Enjuague estas secciones en PBS transfiriendo el colador celular a otro pozo lleno de PBS en el agitador. Luego, transfiera las secciones cerebrales del colador celular a un tubo de 1.5 mililitros que contenga un mililitro de WFA marcado con biotina e incube en una plataforma de balanceo a 50 RPM durante la noche. Al día siguiente, enjuague las secciones cerebrales con PBS como se demostró anteriormente, luego transfiera las secciones a un tubo que contenga un mililitro de solución de estreptavidina diurna 488 e incube durante dos horas en una plataforma basculante.

Después de enjuagar las secciones cerebrales con PBS nuevamente, incube en un tampón de bloqueo durante dos horas, seguido de la incubación en anticuerpo primario durante la noche en una plataforma de balanceo. Al día siguiente, después de los enjuagues de PBS, incube las secciones en anticuerpos secundarios durante dos horas. Llene dos placas de Petri con 100 mililitros de PBS y transfiera todas las secciones cerebrales de un colador al primer plato.

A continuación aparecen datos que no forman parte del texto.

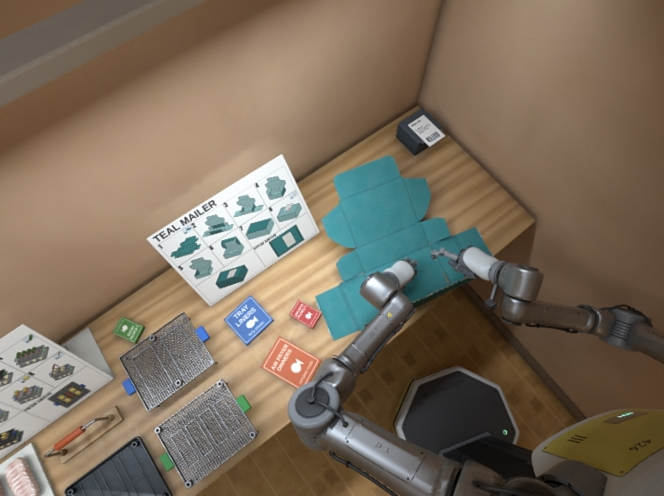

Alinear las secciones cerebrales en orden neuroanatómico de caudal a rostral. Luego, sumerja una diapositiva en el segundo plato con un extremo ligeramente inclinado con un soporte, y con un pincel fino, coloque suavemente una sección cerebral justo debajo de la interfaz del amortiguador de aire en la diapositiva inclinada. A continuación, usando una pipeta de transferencia, retire lenta y suavemente el búfer para bajar su nivel hasta que la sección del cerebro esté completamente por encima de la interfaz del búfer de aire.

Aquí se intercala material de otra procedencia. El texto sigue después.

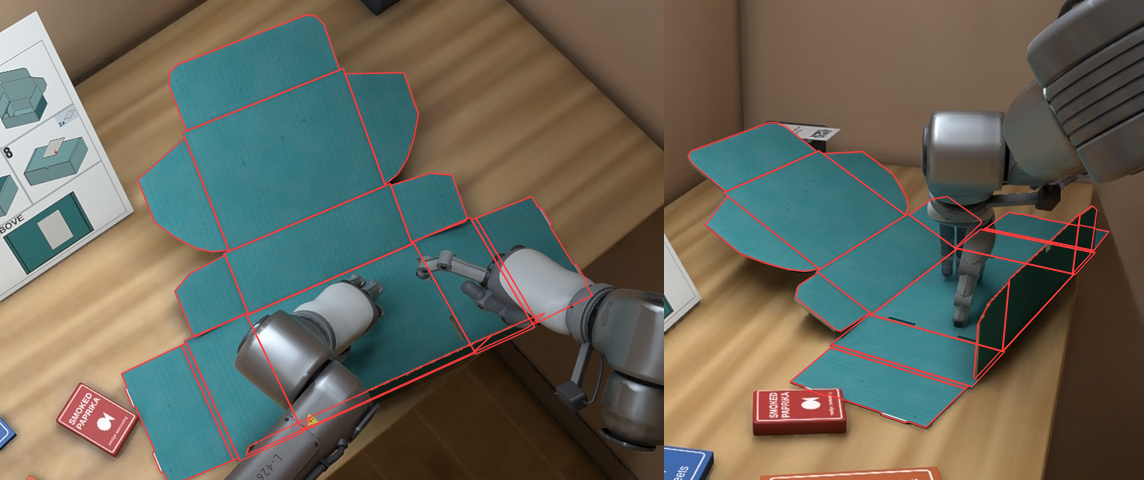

Continúe repitiendo este proceso hasta que se alcance la parte inferior de la diapositiva y todas las secciones se monten en la diapositiva. Para obtener imágenes, encienda el escáner y la computadora, luego coloque las diapositivas en el soporte de diapositivas con el dispositivo de carga e inserte el soporte en el escáner. Abra el software del escáner y elija la ubicación de almacenamiento y el perfil de escaneo adecuados.

Inicie el análisis de vista previa haciendo clic en el botón Iniciar análisis de vista previa. Después de la exploración, abra el asistente de detección de tejidos y rodee las regiones de interés para la obtención de imágenes. Después de elegir las regiones para la obtención de imágenes, haga clic en el botón Iniciar escaneo y espere a que la máquina termine de escanear.

Compruebe el archivo de resultados y exporte las imágenes. Aquí se muestran imágenes representativas de inmunohistoquímica de fluorescencia de secciones cerebrales coronales de ratón en Bregma negativo 0,82 milímetros, que muestran la distribución de aglutinina de glicina floribunda, arginina vasopresina y DAPI. Las señales de aglutinina de Wisteria floribunda se observan en el área perifornical del hipotálamo anterior y el núcleo reticular, mientras que las señales de arginina vasopresina se observan en el núcleo paraventricular.

Al probar este protocolo por primera vez, sugerimos realizarlo bajo la supervisión de un investigador experimentado. El protocolo ayudará a generar resultados histológicos óptimos y consistentes entre diferentes investigadores y laboratorios, y servirá de referencia para los principiantes que aprenden esta técnica.